Andie MacDowell is happy out of the spotlight

McClatchy-Tribune News ServiceAugust 8, 2013 

Though her job requires actress Andie MacDowell to be the center of attention, she’d rather be bird watching or poring over a good book. The star of projects like “Sex, Lies and Videotape,” “Groundhog Day,” “Jane by Design,” and spokeswoman for L’Oreal cosmetics, acknowledges she’s part introvert and part extrovert.

“I’m really both,” she says in a sunny hotel room in Beverly Hills. “There’s a deep piece of me that wants to be very personal and not share everything with everybody and not put it out there. There’s a piece of me that wants to hold on and not to have to be out in front. But there’s another part of me that’s perfectly fine with it. It’s almost a dual personality,” she says, smiling.

“I’m not a party person. I’m a nerd. I’m not an extrovert in that way at all. The things I enjoy doing could be boring to somebody else.”

The actress who’s starring in the Hallmark Channel’s first prime-time scripted series, “Debbie Macomber’s Cedar Cove,” says that while she was shy as a girl, she was equally determined.

“I used to joke that I wanted to join the circus. And I did – because we show up and when all the trailers are there in the morning on the set, they call that ‘the circus.’ And in a sense, I did join the circus because you’re traveling around and working with entertainers.”

MacDowell, a Gaffney native who dropped out of Winthrop University in 1978, became a star after roles in “Greystoke: The Legend of Tarzan, Lord of the Apes” in 1984 and “St. Elmo’s Fire” in 1985.

While in college she heard about the Elite Modeling Agency in New York, pocketed the $2,000 she’d saved up and hauled off to New York.

“My dad didn’t really want me to go because he wanted me to finish college, and I had no idea what I was going to do, but I said, ‘I’m sorry, I’m going.’ And I left. I didn’t even have a credit card.”

She blew most of her nest egg on a Ralph Lauren suit thinking it was required for interviews. “That was a joke because all you need are jeans and a T-shirt,” she says. “Also they don’t wear any makeup because they want to see what you look like without anything. I looked in magazines and fixed my makeup and my hair and went in with the suit on and found that was all wrong.”

She was hired practically on the spot and found herself on a dizzying array of modeling assignments beginning in Paris. “The first guy I met was Olivier Chandon, heir to Moet et Chandon (champagne), and he was my best friend. He was very much like me. He didn’t drink, didn’t party. … I traveled all around. I had to go to all these countries by myself, travel around by myself, nobody was helping me. I barely could talk to my family because to call home then cost a fortune. I got a great education.”

That education led to her film career, two marriages and three children. The collapse of her first marriage was devastating, she says.

“It’s not really something I like to talk about. It’s interesting I say ‘my divorce’ because the second marriage was so fast it just wasn’t the same.

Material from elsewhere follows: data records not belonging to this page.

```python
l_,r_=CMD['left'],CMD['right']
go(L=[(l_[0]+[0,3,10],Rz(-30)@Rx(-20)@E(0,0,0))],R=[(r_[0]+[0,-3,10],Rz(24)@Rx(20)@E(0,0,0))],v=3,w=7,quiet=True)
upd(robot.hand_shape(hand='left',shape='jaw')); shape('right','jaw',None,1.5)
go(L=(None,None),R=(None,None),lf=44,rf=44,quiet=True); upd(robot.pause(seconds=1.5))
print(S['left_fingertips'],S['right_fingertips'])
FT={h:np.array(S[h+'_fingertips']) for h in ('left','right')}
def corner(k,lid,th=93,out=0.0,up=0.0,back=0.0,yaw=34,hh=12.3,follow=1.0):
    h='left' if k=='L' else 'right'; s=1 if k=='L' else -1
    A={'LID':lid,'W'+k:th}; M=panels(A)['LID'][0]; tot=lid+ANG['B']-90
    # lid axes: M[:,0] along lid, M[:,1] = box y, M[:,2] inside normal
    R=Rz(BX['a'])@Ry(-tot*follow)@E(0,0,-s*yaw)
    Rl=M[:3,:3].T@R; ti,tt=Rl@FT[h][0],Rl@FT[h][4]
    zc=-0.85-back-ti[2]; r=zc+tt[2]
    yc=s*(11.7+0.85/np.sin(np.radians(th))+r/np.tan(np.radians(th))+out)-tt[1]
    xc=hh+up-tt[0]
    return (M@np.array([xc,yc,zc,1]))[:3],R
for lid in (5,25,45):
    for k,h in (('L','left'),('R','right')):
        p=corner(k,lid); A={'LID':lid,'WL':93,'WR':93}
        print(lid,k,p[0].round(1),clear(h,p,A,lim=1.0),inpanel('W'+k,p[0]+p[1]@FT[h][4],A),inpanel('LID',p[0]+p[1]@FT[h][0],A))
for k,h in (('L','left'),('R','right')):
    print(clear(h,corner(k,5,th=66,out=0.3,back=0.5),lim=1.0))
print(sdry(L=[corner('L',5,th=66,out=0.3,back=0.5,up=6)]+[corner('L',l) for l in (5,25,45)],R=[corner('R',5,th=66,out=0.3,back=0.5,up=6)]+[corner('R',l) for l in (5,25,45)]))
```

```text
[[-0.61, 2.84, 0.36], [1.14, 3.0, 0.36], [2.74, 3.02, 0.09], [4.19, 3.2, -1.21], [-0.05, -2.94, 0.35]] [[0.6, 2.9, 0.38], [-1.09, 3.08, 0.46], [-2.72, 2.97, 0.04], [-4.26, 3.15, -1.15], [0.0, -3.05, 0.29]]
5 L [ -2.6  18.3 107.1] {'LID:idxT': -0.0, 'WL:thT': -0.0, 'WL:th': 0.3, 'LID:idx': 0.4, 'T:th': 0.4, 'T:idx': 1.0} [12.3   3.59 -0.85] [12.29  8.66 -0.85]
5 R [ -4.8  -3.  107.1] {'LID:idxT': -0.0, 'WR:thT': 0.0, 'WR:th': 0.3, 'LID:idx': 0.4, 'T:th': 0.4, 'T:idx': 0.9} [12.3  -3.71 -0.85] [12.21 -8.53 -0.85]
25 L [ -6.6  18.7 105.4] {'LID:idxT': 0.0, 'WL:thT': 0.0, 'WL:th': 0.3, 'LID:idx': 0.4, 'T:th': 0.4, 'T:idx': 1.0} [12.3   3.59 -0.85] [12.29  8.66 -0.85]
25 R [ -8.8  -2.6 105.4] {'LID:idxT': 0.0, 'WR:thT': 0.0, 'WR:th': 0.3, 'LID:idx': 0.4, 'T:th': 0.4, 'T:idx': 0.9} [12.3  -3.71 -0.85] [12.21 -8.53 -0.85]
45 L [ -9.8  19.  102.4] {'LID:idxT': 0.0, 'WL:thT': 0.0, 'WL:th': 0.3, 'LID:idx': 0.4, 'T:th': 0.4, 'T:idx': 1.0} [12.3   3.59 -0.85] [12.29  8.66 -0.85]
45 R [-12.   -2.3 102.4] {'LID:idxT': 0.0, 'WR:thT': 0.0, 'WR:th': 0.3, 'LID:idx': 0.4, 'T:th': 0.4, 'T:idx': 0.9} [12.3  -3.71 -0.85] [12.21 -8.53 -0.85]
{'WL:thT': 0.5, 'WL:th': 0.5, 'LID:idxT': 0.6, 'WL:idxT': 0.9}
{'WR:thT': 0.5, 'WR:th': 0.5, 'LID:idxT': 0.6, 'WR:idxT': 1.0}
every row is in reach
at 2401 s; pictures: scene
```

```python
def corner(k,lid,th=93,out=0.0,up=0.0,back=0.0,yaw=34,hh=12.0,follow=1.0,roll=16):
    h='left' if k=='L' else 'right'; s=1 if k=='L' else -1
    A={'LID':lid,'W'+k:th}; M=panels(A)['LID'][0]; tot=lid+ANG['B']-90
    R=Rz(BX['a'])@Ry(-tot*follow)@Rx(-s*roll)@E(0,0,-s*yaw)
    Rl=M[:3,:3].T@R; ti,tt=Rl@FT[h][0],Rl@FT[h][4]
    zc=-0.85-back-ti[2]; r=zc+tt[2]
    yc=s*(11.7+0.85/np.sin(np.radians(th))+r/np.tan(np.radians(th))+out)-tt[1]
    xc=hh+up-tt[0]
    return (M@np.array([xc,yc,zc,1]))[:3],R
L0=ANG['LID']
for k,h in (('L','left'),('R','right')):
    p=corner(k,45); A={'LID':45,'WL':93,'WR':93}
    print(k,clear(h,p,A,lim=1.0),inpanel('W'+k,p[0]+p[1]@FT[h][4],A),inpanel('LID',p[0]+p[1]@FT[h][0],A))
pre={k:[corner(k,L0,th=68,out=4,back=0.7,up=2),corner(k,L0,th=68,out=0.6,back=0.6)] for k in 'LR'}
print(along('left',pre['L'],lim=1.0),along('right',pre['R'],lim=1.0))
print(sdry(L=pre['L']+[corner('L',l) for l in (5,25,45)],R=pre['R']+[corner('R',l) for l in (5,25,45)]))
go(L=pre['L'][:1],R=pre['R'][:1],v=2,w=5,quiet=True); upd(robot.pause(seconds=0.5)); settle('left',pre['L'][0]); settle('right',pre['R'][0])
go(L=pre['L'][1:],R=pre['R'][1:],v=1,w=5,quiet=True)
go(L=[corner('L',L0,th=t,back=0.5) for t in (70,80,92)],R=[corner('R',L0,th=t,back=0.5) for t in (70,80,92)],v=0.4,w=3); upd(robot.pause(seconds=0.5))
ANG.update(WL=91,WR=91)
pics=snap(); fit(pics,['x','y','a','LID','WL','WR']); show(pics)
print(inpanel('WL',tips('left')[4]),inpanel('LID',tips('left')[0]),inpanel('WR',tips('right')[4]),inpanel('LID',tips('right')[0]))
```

“And divorce is horrible. I wouldn’t wish that on my worst enemy. I don’t think it’s anything that’s ever completely resolved. That’s something I’m actually able to do on the show, with (the character) Olivia – when Olivia goes through a divorce. …

“I was able to use some of my own experiences with the loss of the love of your life, the loss of the father of your children. It’s a huge part in the life of many women I know. I can usually tell when a woman is going through a divorce because they look so gaunt and tired and sad. It’s just a huge sadness. It’s horrible. It’s like death, you mourn but the person’s still there.”

She probably wouldn’t marry again, she says. “I’m a pretty traditional person but I think we’ve come a long way in our ideas of what it means to be married or not married. …

“For me, it’s sad to say, but I would probably have a spiritual marriage but not a legal marriage, because I think so much about marriage starts to become about finances. It has nothing to do with God or feelings or the romantic side of marriage. It’s about who owns what, who gets what? So what’s the point?”

She enjoys her downtime at her ranch in Montana. “There are a lot of things I want to do there with conservation. My kids are really interested in conservation and they love animals, so I think the connection I really want to make is through the land and having to do with wildlife.

“I’ve already made a substantial commitment to wildlife by putting my land in the easement. It won’t be developed. It will remain there in perpetuity – will be there for the wild life.”